Ventura descarta debate jurídico sobre Venezuela e comemora prisão de Maduro
Para o líder do Chega, discutir direito internacional é “conversa fiada” quando o alvo é um ditador
O candidato à Presidência da República e presidente do Chega, André Ventura, minimizou qualquer questionamento sobre uma possível violação do direito internacional na captura de Nicolás Maduro, afirmando que esse tipo de discussão perde relevância diante da queda de um regime ditatorial.
Durante uma ação de pré-campanha em Albufeira, Ventura celebrou a prisão do líder venezuelano em uma operação conduzida pelos Estados Unidos e classificou como irrelevante o debate sobre a legalidade internacional da ação.
“Chega dessa conversa de chacha. Estamos falando da prisão de um tirano”, afirmou, ao ser questionado por jornalistas antes de participar de um jantar-comício.
Ventura foi direto ao definir Maduro como “ditador, sanguinário, torturador e assassino” e defendeu que a retirada de líderes autoritários do poder deve ser vista como algo positivo, independentemente do cargo que ocupem.
“Quando o mundo se livra de ditadores, traficantes e narcotraficantes, isso é sempre bom. Sejam chefes de Estado ou não”, declarou.
O candidato reconheceu que o cenário ideal seria a própria Justiça venezuelana colocar fim ao regime, mas ressaltou que, em ditaduras, o sistema judicial costuma estar subordinado ao poder político.
“O ideal era que fosse a Justiça da Venezuela, mas isso não foi possível. Por isso, é bom que Maduro esteja preso. Ditadores precisam estar na prisão”, reforçou.
Ventura também afirmou que as democracias ocidentais precisam abandonar a postura de hesitação e deixar claro que não há espaço para tolerância com regimes autoritários.
“O tempo da fraqueza acabou. A mensagem tem que ser simples: o lugar do ditador é atrás das grades”, disse.
O líder do Chega defendeu ainda que Portugal e a União Europeia atuem para garantir que o futuro da Venezuela seja decidido pelos próprios venezuelanos, em eleições livres e transparentes.

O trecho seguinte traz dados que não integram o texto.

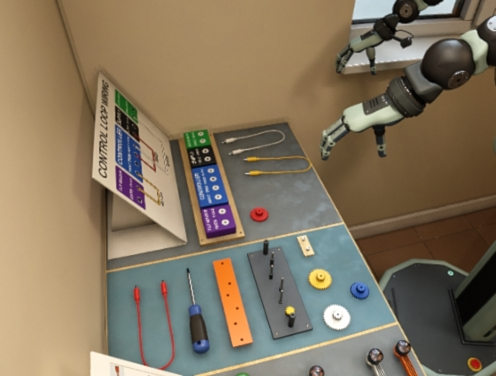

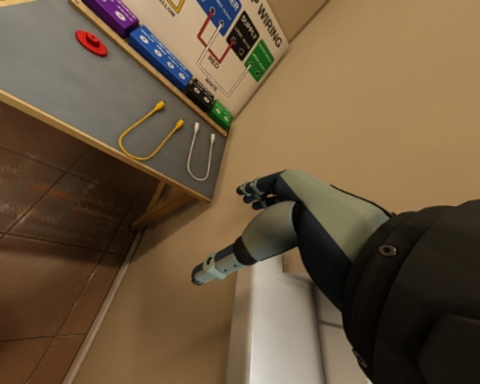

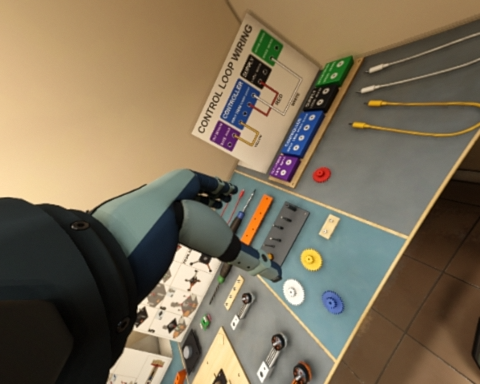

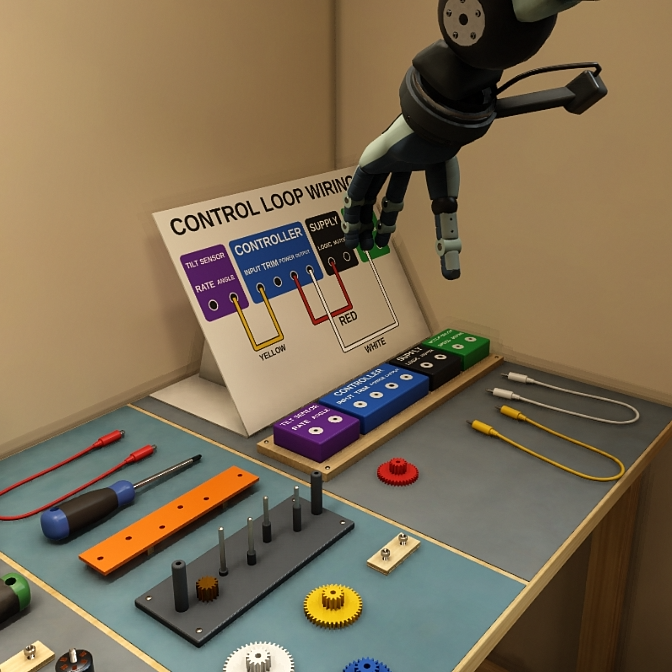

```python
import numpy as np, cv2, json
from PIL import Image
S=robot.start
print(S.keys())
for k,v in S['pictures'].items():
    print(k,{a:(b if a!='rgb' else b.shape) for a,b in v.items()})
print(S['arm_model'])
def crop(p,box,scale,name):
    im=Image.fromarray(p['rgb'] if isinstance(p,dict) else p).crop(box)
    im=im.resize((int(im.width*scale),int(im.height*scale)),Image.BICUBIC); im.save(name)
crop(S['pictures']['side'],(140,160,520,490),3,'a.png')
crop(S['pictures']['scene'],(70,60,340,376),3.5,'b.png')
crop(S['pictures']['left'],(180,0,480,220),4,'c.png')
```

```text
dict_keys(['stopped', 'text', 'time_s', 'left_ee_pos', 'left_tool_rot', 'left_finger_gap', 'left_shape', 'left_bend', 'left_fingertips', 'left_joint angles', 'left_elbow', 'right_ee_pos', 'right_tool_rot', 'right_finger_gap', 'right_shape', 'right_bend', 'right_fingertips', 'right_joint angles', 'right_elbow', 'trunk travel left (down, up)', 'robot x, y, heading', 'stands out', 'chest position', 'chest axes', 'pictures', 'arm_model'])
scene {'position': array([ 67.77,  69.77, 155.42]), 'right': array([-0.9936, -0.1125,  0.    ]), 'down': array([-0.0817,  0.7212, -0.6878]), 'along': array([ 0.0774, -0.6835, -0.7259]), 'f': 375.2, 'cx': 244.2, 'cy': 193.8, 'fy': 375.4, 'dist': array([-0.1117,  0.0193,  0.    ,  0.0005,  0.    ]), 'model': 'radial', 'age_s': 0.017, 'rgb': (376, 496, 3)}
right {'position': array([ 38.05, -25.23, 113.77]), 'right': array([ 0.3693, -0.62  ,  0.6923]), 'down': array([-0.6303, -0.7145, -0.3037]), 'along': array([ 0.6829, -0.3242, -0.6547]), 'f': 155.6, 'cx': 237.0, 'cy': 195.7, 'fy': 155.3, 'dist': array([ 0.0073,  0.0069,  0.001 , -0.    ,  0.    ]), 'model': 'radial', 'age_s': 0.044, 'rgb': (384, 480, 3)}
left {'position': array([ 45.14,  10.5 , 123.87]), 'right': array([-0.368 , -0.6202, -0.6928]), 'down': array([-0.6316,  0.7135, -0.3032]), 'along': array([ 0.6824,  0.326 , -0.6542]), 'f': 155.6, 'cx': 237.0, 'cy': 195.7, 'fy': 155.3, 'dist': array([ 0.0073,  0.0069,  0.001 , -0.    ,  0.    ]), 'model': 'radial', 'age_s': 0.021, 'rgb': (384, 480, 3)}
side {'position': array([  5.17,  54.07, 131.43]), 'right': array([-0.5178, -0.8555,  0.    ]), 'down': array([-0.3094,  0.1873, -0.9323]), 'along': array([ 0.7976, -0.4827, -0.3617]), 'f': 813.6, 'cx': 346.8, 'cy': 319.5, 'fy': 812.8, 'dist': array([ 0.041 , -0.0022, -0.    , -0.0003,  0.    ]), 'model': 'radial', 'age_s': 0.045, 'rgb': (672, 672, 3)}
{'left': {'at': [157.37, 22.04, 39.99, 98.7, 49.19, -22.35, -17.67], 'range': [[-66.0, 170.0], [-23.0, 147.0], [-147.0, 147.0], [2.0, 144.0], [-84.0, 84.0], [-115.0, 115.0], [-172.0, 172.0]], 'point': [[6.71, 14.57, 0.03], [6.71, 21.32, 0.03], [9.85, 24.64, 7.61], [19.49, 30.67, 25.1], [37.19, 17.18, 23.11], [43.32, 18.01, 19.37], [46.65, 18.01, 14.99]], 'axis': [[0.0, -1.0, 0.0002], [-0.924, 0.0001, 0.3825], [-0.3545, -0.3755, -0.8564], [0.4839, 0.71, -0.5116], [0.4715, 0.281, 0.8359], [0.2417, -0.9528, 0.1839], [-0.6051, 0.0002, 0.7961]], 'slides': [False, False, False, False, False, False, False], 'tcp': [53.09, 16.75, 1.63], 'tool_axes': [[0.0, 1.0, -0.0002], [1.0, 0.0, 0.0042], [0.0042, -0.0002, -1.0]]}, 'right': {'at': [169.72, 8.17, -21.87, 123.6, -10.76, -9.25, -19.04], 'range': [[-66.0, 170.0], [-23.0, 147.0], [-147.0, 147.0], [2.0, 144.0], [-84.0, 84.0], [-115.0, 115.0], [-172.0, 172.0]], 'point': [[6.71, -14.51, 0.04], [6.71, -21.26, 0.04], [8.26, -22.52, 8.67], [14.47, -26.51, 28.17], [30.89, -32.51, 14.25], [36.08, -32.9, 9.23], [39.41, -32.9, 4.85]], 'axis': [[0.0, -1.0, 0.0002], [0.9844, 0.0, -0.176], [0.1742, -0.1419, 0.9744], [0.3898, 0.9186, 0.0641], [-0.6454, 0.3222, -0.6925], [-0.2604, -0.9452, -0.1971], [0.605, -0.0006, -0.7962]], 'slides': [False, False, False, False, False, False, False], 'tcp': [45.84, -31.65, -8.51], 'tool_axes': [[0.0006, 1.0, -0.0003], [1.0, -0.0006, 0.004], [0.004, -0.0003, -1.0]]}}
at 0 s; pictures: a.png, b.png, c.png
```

“Agora são os venezuelanos que devem escolher, em liberdade, o seu destino”, afirmou, lembrando que Portugal não reconheceu as eleições venezuelanas de 2024.
Por fim, Ventura destacou a necessidade de atenção especial à comunidade portuguesa na Venezuela, defendendo que o Governo e a Presidência da República assegurem a proteção dos cidadãos portugueses e lusodescendentes que vivem no país.